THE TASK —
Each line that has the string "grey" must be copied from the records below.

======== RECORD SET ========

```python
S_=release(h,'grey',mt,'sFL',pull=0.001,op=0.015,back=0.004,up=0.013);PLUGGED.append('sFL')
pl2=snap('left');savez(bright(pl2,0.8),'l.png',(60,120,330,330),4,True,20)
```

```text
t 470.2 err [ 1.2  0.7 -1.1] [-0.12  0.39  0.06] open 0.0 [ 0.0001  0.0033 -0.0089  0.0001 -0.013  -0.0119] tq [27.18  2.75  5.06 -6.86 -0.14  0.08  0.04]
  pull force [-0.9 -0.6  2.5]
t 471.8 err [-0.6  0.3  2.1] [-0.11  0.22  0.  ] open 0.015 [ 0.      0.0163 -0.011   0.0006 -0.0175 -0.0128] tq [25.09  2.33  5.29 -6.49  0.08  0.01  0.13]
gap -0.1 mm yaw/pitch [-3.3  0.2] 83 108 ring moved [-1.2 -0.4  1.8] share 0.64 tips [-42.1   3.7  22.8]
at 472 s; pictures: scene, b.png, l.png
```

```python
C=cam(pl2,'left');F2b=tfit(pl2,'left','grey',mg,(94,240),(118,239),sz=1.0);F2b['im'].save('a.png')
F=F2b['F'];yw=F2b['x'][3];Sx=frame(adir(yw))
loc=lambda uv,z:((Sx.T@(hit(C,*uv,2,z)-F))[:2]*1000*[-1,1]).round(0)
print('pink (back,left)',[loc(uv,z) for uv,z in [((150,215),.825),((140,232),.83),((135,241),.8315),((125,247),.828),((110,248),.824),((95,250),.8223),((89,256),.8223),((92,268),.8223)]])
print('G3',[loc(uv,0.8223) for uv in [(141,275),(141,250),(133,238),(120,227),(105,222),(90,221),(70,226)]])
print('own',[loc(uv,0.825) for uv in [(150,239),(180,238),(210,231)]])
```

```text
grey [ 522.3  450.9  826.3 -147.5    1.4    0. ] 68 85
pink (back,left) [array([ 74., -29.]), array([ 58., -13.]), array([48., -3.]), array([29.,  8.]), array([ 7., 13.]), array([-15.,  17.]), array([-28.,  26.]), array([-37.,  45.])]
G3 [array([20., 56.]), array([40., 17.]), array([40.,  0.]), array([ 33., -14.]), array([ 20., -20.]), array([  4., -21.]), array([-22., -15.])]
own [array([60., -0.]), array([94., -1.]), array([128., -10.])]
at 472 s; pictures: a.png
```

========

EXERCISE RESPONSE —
S_=release(h,'grey',mt,'sFL',pull=0.001,op=0.015,back=0.004,up=0.013);PLUGGED.append('sFL')
C=cam(pl2,'left');F2b=tfit(pl2,'left','grey',mg,(94,240),(118,239),sz=1.0);F2b['im'].save('a.png')
grey [ 522.3  450.9  826.3 -147.5    1.4    0. ] 68 85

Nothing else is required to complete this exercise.